At OnlineMedEd, we believe improving patient care starts by transforming learning in and out of the classroom.  We help faculty and institutions by providing medical teaching resources that enable easier teaching, reinforcement and learning of crucial foundations so faculty can build stronger medical professionals, institutions can expand their impact, and students can transform memorization into knowledge. The result is a more empathetic and prepared generation of healthcare professionals, which has the downstream impact of improving millions of lives through great patient care.

 

About Me and My Role at OME

I am the Director of Diversity, Equity, and Inclusion at OnlineMedEd. Every day in my role, I work to increase representation, reduce bias, and increase the feeling of belonging in health care to ultimately create better providers to improve health equity!

I’ve been working to eliminate health disparities to achieve health equity for over 15 years. My passion for this work began long before attending medical school. I didn’t have the terminology for it back then, but I knew it wasn’t fair that some of my family and members of my community had poorer health and fewer choices in health care compared to others. While in medical school, I became dedicated to improving equity as my life’s work. As a physician, I would have been changing the world one person at a time — but reimagining medical education has the potential to positively impact millions!

While in medical school, I became dedicated to improving equity as my life’s work.

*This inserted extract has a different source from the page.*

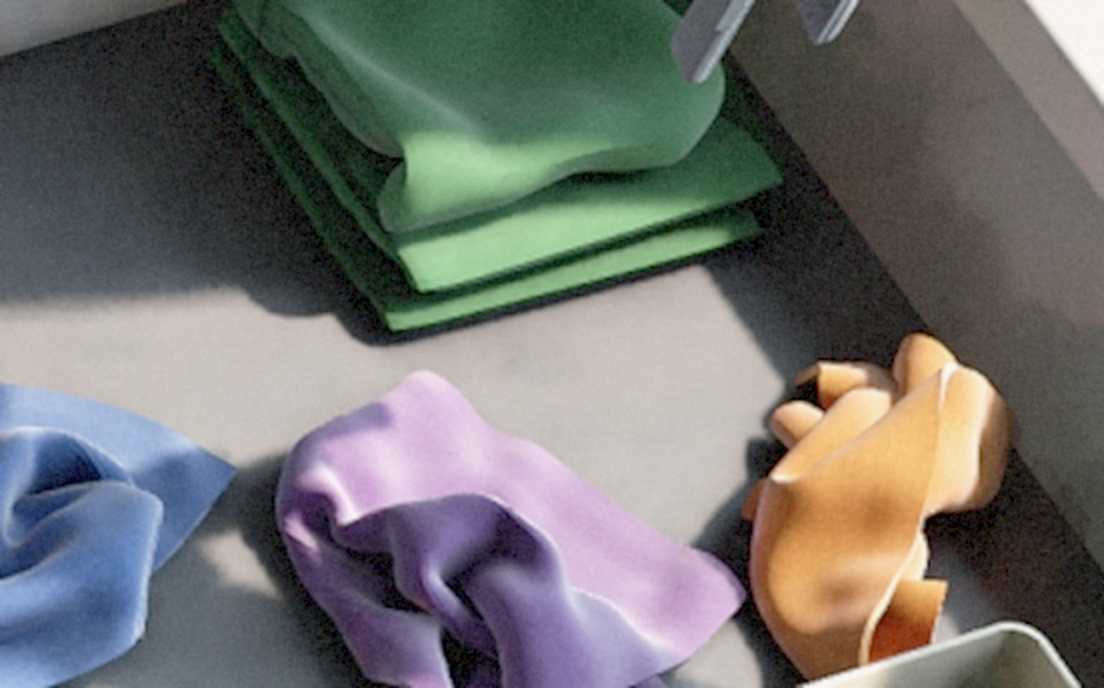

As DEI champions, we do face challenges. I know how it feels to be expected to make a big impact in DEI without getting the necessary support or resources to make meaningful, sustainable change. In my current role, however, I support both faculty and learners, with a focus on ensuring that medical education content is written and evaluated through a lens of health equity. I work to encourage student and faculty engagement in DEI initiatives, assess and improve learner outcomes, and support effective approaches to teaching and learning.

 

What DEI Means to Me, And How It Intersects with Health Equity

Diversity is the representation of different social identities. Equity is a behavior — making sure there are policies and procedures in place for fair treatment. Inclusion is a feeling of belonging — an emotional outcome that everyone wants at their organization.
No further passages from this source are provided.